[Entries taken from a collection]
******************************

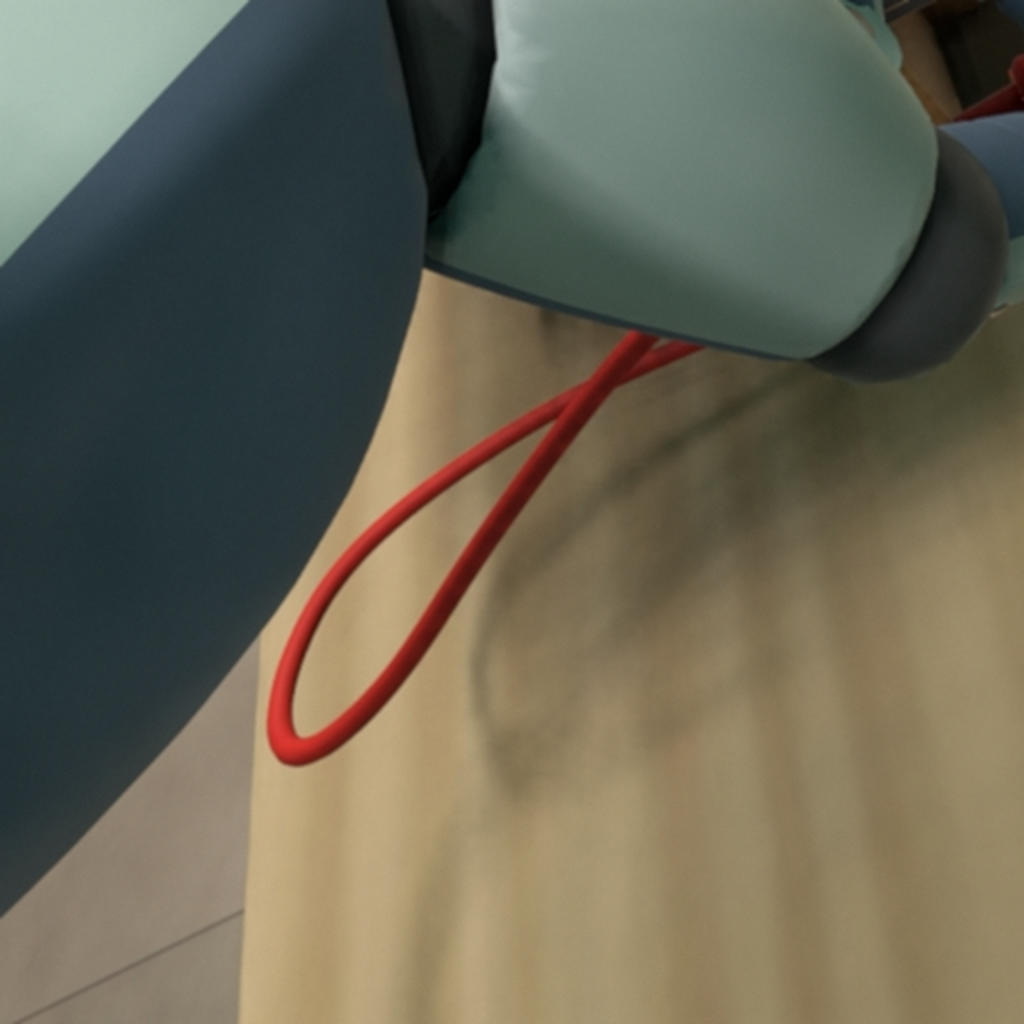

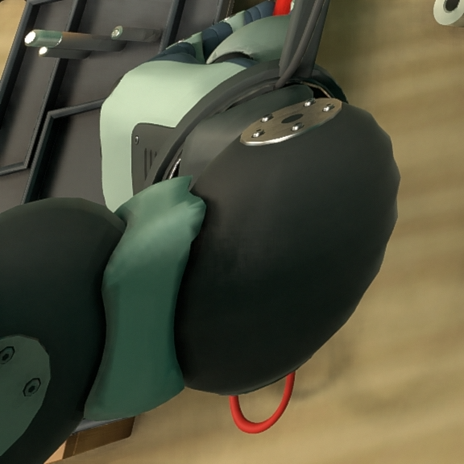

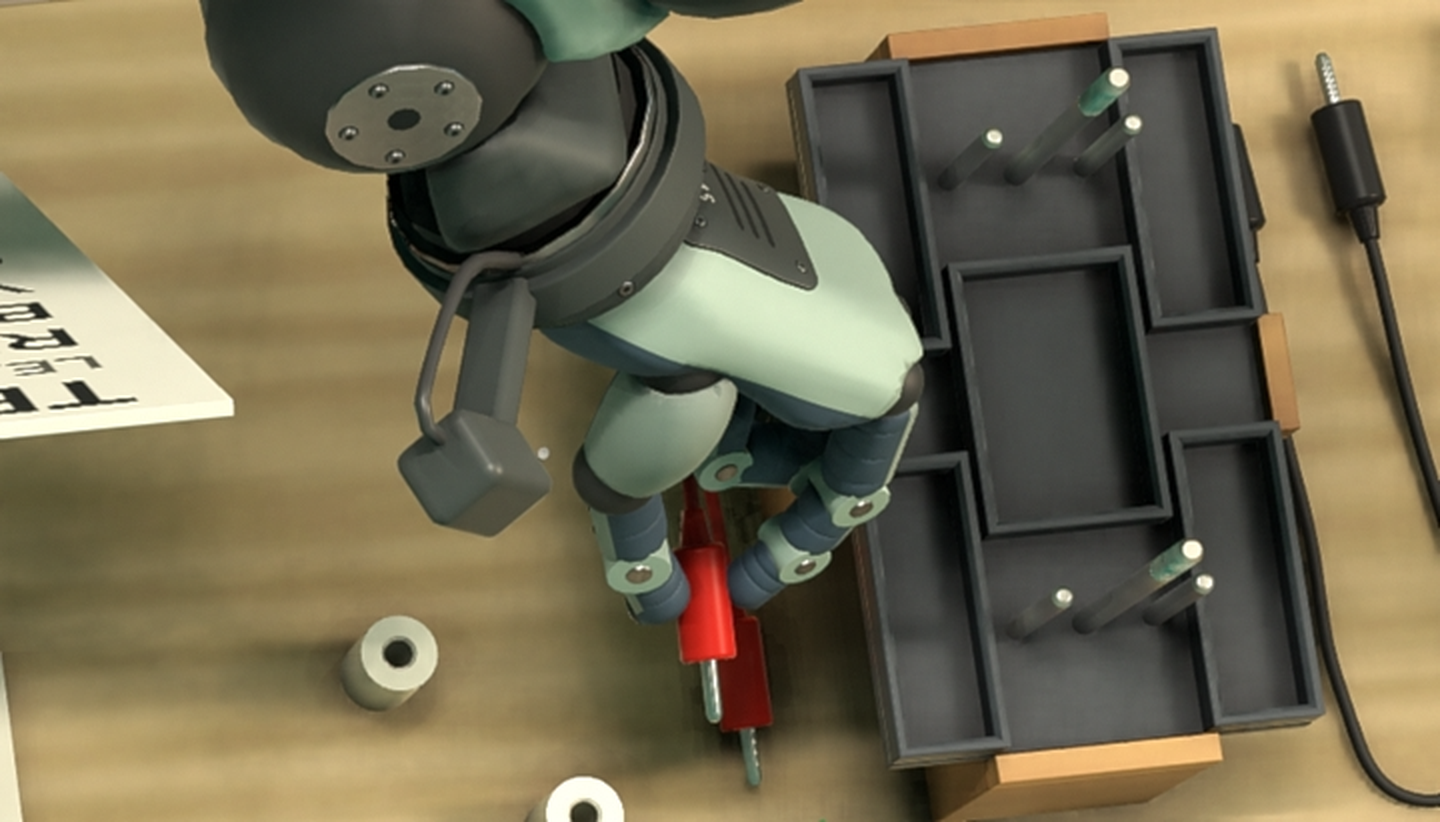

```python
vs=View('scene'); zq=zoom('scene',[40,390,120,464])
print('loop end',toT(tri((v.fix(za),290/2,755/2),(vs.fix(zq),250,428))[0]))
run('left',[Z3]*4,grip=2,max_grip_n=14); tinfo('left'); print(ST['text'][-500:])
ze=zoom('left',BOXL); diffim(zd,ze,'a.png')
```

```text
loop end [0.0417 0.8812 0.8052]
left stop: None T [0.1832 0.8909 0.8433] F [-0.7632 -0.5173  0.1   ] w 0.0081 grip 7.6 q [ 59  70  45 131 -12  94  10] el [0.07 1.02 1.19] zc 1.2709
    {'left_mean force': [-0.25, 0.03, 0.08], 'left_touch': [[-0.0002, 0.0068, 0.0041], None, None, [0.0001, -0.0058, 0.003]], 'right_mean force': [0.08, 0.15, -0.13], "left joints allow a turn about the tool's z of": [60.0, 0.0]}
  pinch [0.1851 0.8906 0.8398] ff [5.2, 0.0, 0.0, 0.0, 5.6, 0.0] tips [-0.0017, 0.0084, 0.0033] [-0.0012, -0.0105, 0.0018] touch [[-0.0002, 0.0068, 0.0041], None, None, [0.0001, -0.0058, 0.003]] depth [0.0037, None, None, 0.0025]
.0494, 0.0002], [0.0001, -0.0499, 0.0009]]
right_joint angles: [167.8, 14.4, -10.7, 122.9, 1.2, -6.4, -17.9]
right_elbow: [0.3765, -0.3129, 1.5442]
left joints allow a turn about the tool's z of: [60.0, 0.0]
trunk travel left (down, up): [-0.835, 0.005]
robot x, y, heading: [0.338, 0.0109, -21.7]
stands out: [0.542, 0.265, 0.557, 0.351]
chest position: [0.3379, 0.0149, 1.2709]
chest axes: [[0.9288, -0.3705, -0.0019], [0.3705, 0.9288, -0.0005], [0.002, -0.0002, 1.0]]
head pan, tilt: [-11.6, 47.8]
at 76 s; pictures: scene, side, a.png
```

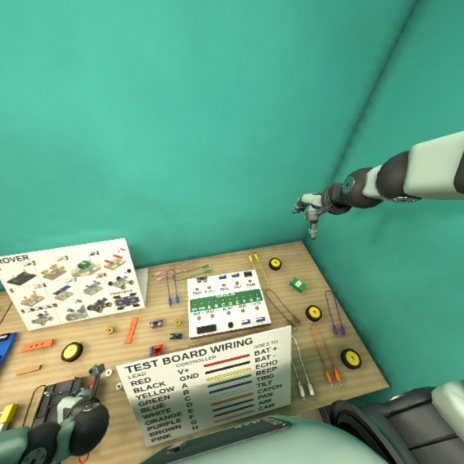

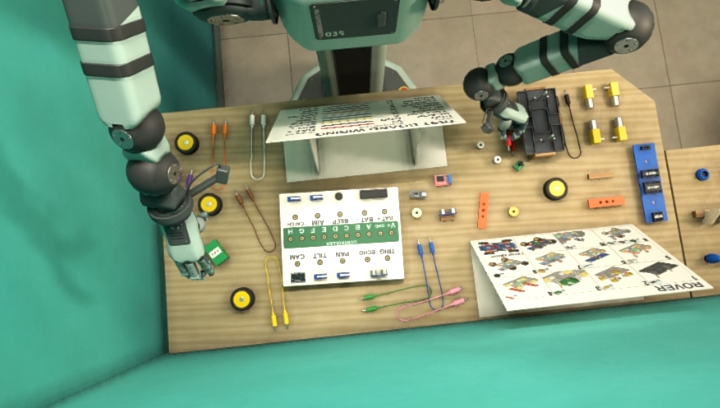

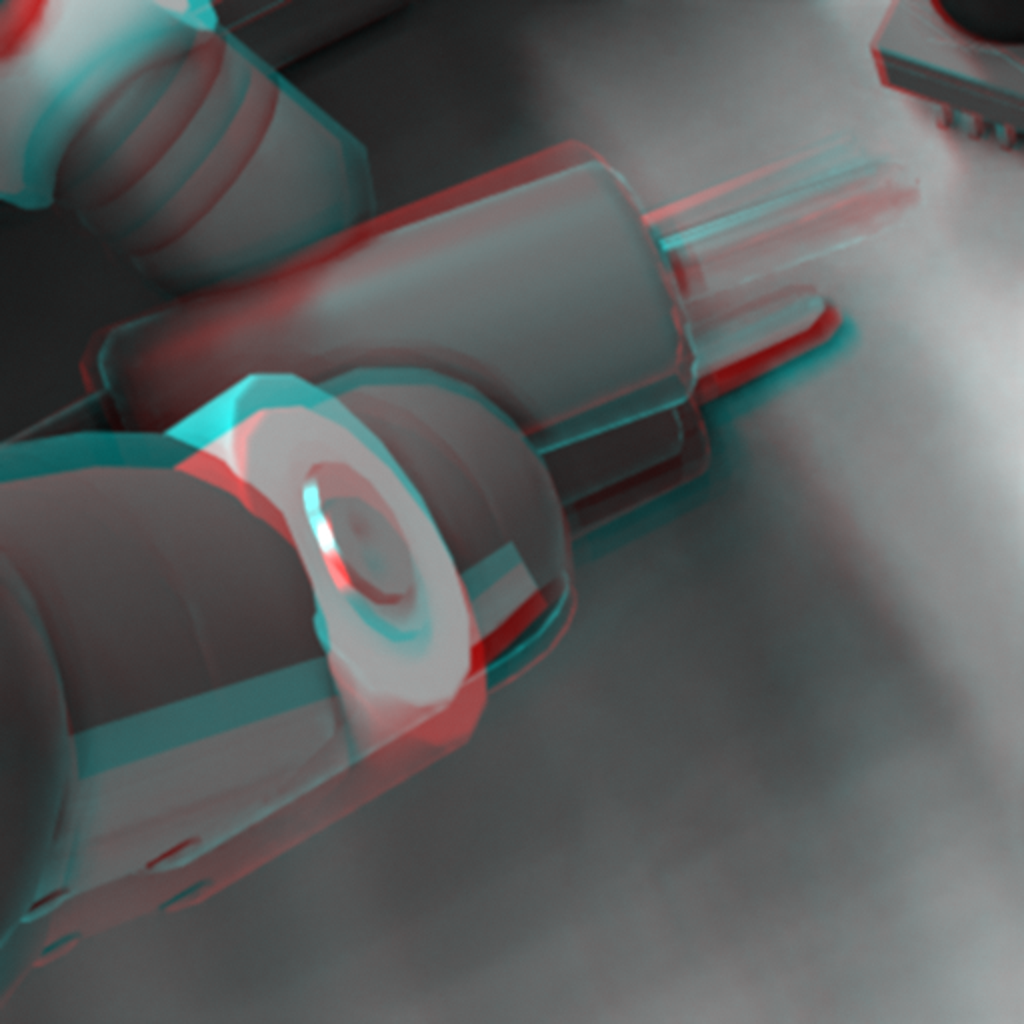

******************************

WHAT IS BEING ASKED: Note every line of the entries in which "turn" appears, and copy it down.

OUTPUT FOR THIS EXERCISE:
    {'left_mean force': [-0.25, 0.03, 0.08], 'left_touch': [[-0.0002, 0.0068, 0.0041], None, None, [0.0001, -0.0058, 0.003]], 'right_mean force': [0.08, 0.15, -0.13], "left joints allow a turn about the tool's z of": [60.0, 0.0]}
left joints allow a turn about the tool's z of: [60.0, 0.0]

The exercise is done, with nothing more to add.